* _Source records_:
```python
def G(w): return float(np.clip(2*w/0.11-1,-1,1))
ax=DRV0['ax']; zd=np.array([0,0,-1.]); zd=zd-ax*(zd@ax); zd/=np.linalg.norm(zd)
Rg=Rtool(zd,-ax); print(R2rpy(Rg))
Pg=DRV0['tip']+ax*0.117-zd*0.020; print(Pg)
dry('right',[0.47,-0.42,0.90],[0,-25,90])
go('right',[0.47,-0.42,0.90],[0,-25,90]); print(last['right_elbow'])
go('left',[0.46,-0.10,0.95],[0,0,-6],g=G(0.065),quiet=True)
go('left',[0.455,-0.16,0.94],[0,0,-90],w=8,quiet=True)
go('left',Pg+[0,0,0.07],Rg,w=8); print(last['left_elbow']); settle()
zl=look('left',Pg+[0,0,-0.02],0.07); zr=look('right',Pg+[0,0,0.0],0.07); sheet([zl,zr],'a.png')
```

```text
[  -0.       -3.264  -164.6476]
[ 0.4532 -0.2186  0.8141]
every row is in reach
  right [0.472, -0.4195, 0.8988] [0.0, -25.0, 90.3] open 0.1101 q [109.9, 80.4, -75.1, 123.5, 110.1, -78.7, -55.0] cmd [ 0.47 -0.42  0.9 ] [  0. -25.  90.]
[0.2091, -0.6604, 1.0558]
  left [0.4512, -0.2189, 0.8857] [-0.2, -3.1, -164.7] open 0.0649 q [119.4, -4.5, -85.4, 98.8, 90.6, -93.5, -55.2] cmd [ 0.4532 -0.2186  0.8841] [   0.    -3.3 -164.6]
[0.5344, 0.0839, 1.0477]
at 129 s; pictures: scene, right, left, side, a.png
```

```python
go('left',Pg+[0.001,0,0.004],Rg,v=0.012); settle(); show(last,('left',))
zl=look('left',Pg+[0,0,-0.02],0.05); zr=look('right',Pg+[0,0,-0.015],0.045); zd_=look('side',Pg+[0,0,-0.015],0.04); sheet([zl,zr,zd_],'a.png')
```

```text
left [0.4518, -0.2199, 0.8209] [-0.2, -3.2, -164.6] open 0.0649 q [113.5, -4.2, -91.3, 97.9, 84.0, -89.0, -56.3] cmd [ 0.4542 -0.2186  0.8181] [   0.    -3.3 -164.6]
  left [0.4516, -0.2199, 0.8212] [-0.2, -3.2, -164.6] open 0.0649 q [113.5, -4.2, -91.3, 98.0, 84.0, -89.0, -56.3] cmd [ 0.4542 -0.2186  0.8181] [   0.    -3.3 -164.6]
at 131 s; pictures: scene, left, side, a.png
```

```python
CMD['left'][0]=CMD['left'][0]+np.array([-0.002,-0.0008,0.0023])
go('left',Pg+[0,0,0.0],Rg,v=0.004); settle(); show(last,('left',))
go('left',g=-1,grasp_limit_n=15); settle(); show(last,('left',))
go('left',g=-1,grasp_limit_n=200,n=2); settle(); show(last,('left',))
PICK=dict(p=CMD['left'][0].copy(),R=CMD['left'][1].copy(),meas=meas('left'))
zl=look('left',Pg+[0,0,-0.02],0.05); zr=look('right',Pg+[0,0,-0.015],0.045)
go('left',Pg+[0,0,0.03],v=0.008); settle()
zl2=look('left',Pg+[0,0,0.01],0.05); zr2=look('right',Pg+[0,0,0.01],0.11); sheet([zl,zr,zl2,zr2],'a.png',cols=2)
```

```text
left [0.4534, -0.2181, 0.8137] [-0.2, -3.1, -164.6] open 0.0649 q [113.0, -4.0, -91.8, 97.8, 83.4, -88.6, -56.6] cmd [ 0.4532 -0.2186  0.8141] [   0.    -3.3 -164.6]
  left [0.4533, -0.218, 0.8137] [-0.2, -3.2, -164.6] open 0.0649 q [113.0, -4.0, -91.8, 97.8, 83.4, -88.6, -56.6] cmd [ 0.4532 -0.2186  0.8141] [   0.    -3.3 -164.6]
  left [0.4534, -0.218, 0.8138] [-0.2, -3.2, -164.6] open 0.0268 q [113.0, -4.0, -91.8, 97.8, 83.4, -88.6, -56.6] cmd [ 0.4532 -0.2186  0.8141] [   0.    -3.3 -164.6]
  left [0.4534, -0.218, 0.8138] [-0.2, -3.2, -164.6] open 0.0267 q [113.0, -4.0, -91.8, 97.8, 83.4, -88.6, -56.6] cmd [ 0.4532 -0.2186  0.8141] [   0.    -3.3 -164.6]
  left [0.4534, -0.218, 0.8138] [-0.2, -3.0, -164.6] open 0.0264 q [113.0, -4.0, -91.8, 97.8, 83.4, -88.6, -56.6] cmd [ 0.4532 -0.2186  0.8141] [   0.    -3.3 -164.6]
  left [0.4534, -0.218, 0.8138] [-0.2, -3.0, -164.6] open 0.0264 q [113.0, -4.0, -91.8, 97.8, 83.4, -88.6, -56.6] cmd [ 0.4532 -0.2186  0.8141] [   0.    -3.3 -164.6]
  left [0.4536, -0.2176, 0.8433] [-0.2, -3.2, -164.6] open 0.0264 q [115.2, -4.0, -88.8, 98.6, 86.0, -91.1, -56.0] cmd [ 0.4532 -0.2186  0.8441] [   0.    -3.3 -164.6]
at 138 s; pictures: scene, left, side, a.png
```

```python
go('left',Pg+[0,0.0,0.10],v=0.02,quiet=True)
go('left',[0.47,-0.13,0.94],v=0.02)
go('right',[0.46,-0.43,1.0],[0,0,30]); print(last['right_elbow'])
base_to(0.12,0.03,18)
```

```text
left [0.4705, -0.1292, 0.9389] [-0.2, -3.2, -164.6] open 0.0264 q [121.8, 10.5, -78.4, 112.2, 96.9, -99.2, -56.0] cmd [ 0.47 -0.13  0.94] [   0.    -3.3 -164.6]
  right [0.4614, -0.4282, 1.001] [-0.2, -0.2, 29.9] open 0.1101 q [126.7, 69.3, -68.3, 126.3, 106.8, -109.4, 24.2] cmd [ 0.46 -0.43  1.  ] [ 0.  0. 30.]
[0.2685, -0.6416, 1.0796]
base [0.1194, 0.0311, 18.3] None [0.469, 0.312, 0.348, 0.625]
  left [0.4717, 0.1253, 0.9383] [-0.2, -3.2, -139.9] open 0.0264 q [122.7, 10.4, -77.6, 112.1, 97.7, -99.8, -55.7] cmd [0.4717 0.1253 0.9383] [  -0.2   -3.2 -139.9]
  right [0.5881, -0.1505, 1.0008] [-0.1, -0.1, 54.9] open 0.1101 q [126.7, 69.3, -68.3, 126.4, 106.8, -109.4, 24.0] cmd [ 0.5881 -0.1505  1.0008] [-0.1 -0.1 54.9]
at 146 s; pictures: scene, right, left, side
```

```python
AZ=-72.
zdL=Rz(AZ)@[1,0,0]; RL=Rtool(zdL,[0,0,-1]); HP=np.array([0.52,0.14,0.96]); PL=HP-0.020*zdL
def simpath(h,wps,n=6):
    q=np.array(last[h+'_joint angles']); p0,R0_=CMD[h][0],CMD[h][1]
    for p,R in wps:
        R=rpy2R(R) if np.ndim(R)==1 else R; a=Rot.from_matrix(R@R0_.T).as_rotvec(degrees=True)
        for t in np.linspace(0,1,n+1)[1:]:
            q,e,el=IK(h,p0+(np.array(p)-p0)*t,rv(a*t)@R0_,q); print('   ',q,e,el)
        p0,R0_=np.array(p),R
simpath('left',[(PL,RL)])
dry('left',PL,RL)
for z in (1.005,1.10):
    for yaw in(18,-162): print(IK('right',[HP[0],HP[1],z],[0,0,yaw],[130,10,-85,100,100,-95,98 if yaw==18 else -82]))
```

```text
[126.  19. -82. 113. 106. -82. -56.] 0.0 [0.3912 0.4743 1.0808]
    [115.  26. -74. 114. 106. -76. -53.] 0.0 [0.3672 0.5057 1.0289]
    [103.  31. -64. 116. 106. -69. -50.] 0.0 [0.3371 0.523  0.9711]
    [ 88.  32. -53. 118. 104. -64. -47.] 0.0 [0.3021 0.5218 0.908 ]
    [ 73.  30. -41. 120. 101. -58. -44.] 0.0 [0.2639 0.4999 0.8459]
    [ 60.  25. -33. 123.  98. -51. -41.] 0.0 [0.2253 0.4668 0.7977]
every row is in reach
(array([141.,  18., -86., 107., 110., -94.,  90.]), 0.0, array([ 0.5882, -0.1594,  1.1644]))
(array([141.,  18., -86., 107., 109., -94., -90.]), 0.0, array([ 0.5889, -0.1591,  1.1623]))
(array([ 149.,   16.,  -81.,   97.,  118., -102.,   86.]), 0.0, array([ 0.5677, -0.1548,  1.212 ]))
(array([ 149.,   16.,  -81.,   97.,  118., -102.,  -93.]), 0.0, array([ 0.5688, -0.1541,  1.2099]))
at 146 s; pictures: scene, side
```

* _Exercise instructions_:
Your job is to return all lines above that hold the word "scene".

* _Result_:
at 129 s; pictures: scene, right, left, side, a.png
at 131 s; pictures: scene, left, side, a.png
at 138 s; pictures: scene, left, side, a.png
at 146 s; pictures: scene, right, left, side
at 146 s; pictures: scene, side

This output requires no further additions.